Slowly, very slowly, the blood counts started to go up. Once the antibiotics were over, I thought I would be able to go home, but I was told I would have to wait until there was a real upward trend. One Sunday at about four in the afternoon I was feeling especially unhappy. Catriona was in the US; Hedi was in LA. It occurred to me out of the blue that I should tell the nurses I wanted to go home. When I tried this, I was told that going home on a Sunday was unusual but not unheard of and that my request would be put to the oncologist. After a while, the nurse returned to say that I could go home if I wanted. I could leave this very second, if I wanted to, as long as I knew to call if I had the slightest problem.

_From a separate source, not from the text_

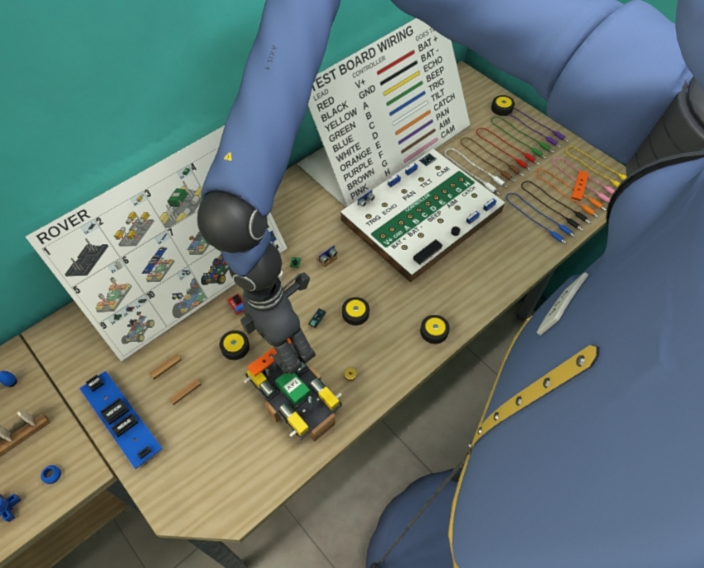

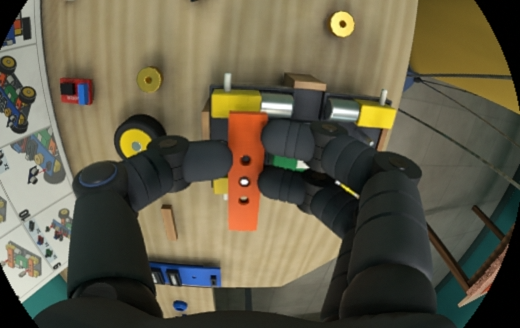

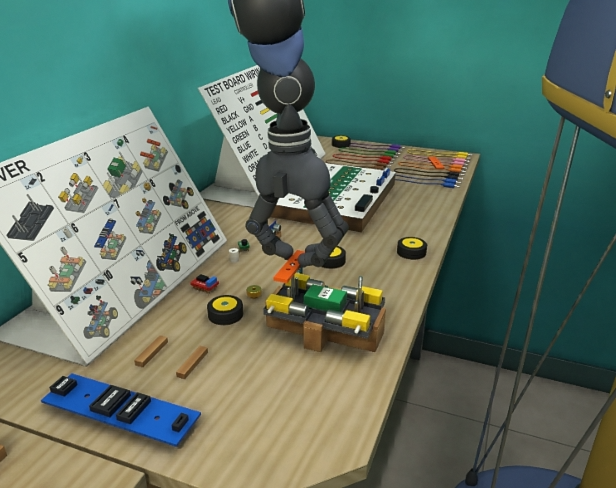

My problem, not so slight, was that I couldn’t really walk. I had been disguising this in the hospital, going to the bathroom only when there was no one around, leaning against walls, moving cautiously, sitting on a plastic chair to have a shower. Now, I sat down on the floor of the room and tried to pack a suitcase. Then I sat on a chair and attempted to dress myself. I found that since the suitcase had four wheels, I could lean on it and, bent almost double, move along. I knew, however, that if I passed the nurses’ station using this method someone would notice and wonder if I was really fit to go home. I remembered that there was another corridor that led to a smaller lift. I made my way furtively down that corridor and then, via the lift, to a corridor below, where I met a nurse from my ward returning from her break. Having taken one look at me, she stood back. ‘Are you all right?’ she asked. When I told her that I was perfect, I watched as she assessed the moment and concluded that she should wish me well and walk on.

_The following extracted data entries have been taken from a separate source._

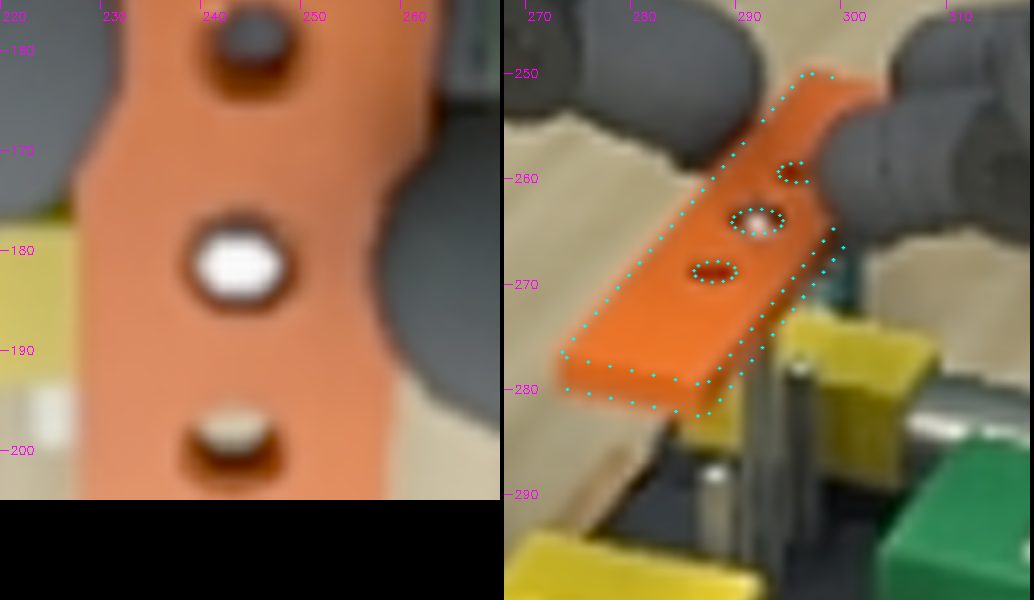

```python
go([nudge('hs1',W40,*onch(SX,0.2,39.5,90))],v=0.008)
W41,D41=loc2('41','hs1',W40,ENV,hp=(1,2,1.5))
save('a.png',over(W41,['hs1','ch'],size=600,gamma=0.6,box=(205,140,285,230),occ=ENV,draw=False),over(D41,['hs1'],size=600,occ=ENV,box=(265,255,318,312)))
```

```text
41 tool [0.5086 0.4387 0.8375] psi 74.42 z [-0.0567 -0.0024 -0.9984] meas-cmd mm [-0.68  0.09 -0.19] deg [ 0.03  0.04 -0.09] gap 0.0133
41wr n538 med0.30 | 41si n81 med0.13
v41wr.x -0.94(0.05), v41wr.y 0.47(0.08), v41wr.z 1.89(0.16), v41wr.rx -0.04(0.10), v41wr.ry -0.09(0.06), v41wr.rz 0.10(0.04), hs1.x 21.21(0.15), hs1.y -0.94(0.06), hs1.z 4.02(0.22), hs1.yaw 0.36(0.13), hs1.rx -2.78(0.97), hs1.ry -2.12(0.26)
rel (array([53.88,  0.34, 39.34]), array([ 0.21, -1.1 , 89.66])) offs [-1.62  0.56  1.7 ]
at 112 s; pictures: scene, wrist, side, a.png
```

I finally arrived at the lobby, where I got to sit down, feeling that I would never have the strength to get up again. I looked around in the vain hope that I would see someone I knew. After a long wait, I edged towards the door, keeping close to the wall. Once out on the street, I nodded to the taxi driver who was first in the queue. He came and helped me into the car. When I told him where my suitcase was, he went into the lobby and fetched it. Then he drove me home and helped me into the house.
There were many people I could have phoned, but most of them, I felt, would take the view that I should be in the hospital. Also I didn’t want to disturb people on a Sunday evening. I lay on the sofa, where I battled against cancer once more by lying there staring straight ahead. I had such great resistance to thought that I didn’t even worry. Past midnight, I went to bed. In the morning, I saw that I had no food and no fluids in the house. I got up and took my steroids and dressed. I found walking to the supermarket at the bottom of the street quite easy. I put what I needed in my basket. When the basket was almost full, as I stood in one of the aisles, I realized that again I could not walk. If I tried to move, my knees would buckle. I supported myself against the shelves until a man, I supposed a manager, approached. I asked him for a chair and a glass of water. I didn’t actually want a glass of water but I thought the request would make me sound more plausible. When I was sitting comfortably, I asked him if he could get someone to take my basket to the checkout and then bring my purchases back to me so I could pay. I tried to look like someone who would not spend the day annoying him.